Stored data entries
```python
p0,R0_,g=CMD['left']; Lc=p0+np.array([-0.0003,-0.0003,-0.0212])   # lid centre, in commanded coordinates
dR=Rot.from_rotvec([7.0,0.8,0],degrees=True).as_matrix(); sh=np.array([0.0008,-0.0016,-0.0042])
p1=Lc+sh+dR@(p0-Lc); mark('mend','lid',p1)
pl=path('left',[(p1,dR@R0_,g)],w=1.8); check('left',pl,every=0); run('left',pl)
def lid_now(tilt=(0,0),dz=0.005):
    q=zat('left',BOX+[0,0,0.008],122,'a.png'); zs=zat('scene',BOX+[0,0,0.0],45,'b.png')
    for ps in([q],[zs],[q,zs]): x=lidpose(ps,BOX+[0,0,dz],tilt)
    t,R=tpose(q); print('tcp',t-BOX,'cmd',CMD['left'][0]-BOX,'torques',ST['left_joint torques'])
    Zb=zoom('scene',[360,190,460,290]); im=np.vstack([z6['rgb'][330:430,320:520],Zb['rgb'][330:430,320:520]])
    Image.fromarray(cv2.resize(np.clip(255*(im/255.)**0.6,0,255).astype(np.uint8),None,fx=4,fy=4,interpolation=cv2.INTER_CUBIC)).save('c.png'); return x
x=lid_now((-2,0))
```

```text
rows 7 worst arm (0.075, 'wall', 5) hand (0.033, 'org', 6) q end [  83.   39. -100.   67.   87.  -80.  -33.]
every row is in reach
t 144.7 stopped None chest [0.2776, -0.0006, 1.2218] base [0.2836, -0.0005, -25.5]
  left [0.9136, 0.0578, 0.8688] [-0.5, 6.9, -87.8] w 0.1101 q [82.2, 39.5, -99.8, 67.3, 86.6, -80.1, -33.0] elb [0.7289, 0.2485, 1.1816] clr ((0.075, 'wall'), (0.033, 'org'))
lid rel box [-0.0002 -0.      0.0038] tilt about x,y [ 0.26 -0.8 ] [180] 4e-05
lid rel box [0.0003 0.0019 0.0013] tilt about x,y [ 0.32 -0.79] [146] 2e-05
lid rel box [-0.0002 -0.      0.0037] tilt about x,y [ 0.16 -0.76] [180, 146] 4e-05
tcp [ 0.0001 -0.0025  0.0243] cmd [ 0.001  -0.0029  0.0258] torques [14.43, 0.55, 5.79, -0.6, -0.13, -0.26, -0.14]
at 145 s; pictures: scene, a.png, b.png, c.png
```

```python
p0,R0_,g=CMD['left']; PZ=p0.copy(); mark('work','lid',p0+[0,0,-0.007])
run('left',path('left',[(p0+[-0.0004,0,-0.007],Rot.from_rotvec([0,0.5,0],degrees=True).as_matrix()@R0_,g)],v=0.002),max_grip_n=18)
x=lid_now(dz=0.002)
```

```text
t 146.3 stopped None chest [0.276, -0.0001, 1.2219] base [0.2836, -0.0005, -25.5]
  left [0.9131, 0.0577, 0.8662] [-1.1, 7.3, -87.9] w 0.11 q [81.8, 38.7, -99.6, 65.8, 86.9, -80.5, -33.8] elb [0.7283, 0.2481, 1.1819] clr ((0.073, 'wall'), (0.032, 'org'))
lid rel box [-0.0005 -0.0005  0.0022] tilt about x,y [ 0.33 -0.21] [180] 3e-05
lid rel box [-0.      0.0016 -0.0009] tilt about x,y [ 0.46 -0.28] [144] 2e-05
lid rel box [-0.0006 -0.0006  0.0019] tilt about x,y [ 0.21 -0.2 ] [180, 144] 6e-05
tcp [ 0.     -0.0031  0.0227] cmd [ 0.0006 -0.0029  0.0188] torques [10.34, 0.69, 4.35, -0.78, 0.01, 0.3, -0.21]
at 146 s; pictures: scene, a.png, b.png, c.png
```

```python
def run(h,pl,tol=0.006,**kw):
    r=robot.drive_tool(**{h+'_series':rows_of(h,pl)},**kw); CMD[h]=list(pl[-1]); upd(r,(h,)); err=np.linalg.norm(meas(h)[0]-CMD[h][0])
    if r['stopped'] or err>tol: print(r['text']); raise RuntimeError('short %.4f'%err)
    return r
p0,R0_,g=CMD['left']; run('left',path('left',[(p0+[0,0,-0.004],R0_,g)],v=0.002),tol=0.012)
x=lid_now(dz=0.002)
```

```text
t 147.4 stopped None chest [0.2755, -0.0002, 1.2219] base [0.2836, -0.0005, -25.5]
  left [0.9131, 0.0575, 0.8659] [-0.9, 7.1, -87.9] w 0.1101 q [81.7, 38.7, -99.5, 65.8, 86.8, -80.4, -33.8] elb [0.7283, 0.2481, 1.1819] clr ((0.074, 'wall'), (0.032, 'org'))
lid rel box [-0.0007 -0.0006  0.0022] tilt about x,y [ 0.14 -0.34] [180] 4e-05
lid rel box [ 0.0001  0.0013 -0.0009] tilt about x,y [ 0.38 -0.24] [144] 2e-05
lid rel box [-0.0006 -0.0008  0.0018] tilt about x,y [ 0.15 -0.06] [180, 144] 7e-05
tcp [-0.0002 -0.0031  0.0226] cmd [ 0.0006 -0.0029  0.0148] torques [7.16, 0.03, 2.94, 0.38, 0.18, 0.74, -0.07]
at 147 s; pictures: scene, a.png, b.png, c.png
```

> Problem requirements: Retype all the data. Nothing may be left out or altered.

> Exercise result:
```python
p0,R0_,g=CMD['left']; Lc=p0+np.array([-0.0003,-0.0003,-0.0212])   # lid centre, in commanded coordinates
dR=Rot.from_rotvec([7.0,0.8,0],degrees=True).as_matrix(); sh=np.array([0.0008,-0.0016,-0.0042])
p1=Lc+sh+dR@(p0-Lc); mark('mend','lid',p1)
pl=path('left',[(p1,dR@R0_,g)],w=1.8); check('left',pl,every=0); run('left',pl)
def lid_now(tilt=(0,0),dz=0.005):
    q=zat('left',BOX+[0,0,0.008],122,'a.png'); zs=zat('scene',BOX+[0,0,0.0],45,'b.png')
    for ps in([q],[zs],[q,zs]): x=lidpose(ps,BOX+[0,0,dz],tilt)
    t,R=tpose(q); print('tcp',t-BOX,'cmd',CMD['left'][0]-BOX,'torques',ST['left_joint torques'])
    Zb=zoom('scene',[360,190,460,290]); im=np.vstack([z6['rgb'][330:430,320:520],Zb['rgb'][330:430,320:520]])
    Image.fromarray(cv2.resize(np.clip(255*(im/255.)**0.6,0,255).astype(np.uint8),None,fx=4,fy=4,interpolation=cv2.INTER_CUBIC)).save('c.png'); return x
x=lid_now((-2,0))
```

```text
rows 7 worst arm (0.075, 'wall', 5) hand (0.033, 'org', 6) q end [  83.   39. -100.   67.   87.  -80.  -33.]
every row is in reach
t 144.7 stopped None chest [0.2776, -0.0006, 1.2218] base [0.2836, -0.0005, -25.5]
  left [0.9136, 0.0578, 0.8688] [-0.5, 6.9, -87.8] w 0.1101 q [82.2, 39.5, -99.8, 67.3, 86.6, -80.1, -33.0] elb [0.7289, 0.2485, 1.1816] clr ((0.075, 'wall'), (0.033, 'org'))
lid rel box [-0.0002 -0.      0.0038] tilt about x,y [ 0.26 -0.8 ] [180] 4e-05
lid rel box [0.0003 0.0019 0.0013] tilt about x,y [ 0.32 -0.79] [146] 2e-05
lid rel box [-0.0002 -0.      0.0037] tilt about x,y [ 0.16 -0.76] [180, 146] 4e-05
tcp [ 0.0001 -0.0025  0.0243] cmd [ 0.001  -0.0029  0.0258] torques [14.43, 0.55, 5.79, -0.6, -0.13, -0.26, -0.14]
at 145 s; pictures: scene, a.png, b.png, c.png
```

```python
p0,R0_,g=CMD['left']; PZ=p0.copy(); mark('work','lid',p0+[0,0,-0.007])
run('left',path('left',[(p0+[-0.0004,0,-0.007],Rot.from_rotvec([0,0.5,0],degrees=True).as_matrix()@R0_,g)],v=0.002),max_grip_n=18)
x=lid_now(dz=0.002)
```

```text
t 146.3 stopped None chest [0.276, -0.0001, 1.2219] base [0.2836, -0.0005, -25.5]
  left [0.9131, 0.0577, 0.8662] [-1.1, 7.3, -87.9] w 0.11 q [81.8, 38.7, -99.6, 65.8, 86.9, -80.5, -33.8] elb [0.7283, 0.2481, 1.1819] clr ((0.073, 'wall'), (0.032, 'org'))
lid rel box [-0.0005 -0.0005  0.0022] tilt about x,y [ 0.33 -0.21] [180] 3e-05
lid rel box [-0.      0.0016 -0.0009] tilt about x,y [ 0.46 -0.28] [144] 2e-05
lid rel box [-0.0006 -0.0006  0.0019] tilt about x,y [ 0.21 -0.2 ] [180, 144] 6e-05
tcp [ 0.     -0.0031  0.0227] cmd [ 0.0006 -0.0029  0.0188] torques [10.34, 0.69, 4.35, -0.78, 0.01, 0.3, -0.21]
at 146 s; pictures: scene, a.png, b.png, c.png
```

```python
def run(h,pl,tol=0.006,**kw):
    r=robot.drive_tool(**{h+'_series':rows_of(h,pl)},**kw); CMD[h]=list(pl[-1]); upd(r,(h,)); err=np.linalg.norm(meas(h)[0]-CMD[h][0])
    if r['stopped'] or err>tol: print(r['text']); raise RuntimeError('short %.4f'%err)
    return r
p0,R0_,g=CMD['left']; run('left',path('left',[(p0+[0,0,-0.004],R0_,g)],v=0.002),tol=0.012)
x=lid_now(dz=0.002)
```

```text
t 147.4 stopped None chest [0.2755, -0.0002, 1.2219] base [0.2836, -0.0005, -25.5]
  left [0.9131, 0.0575, 0.8659] [-0.9, 7.1, -87.9] w 0.1101 q [81.7, 38.7, -99.5, 65.8, 86.8, -80.4, -33.8] elb [0.7283, 0.2481, 1.1819] clr ((0.074, 'wall'), (0.032, 'org'))
lid rel box [-0.0007 -0.0006  0.0022] tilt about x,y [ 0.14 -0.34] [180] 4e-05
lid rel box [ 0.0001  0.0013 -0.0009] tilt about x,y [ 0.38 -0.24] [144] 2e-05
lid rel box [-0.0006 -0.0008  0.0018] tilt about x,y [ 0.15 -0.06] [180, 144] 7e-05
tcp [-0.0002 -0.0031  0.0226] cmd [ 0.0006 -0.0029  0.0148] torques [7.16, 0.03, 2.94, 0.38, 0.18, 0.74, -0.07]
at 147 s; pictures: scene, a.png, b.png, c.png
```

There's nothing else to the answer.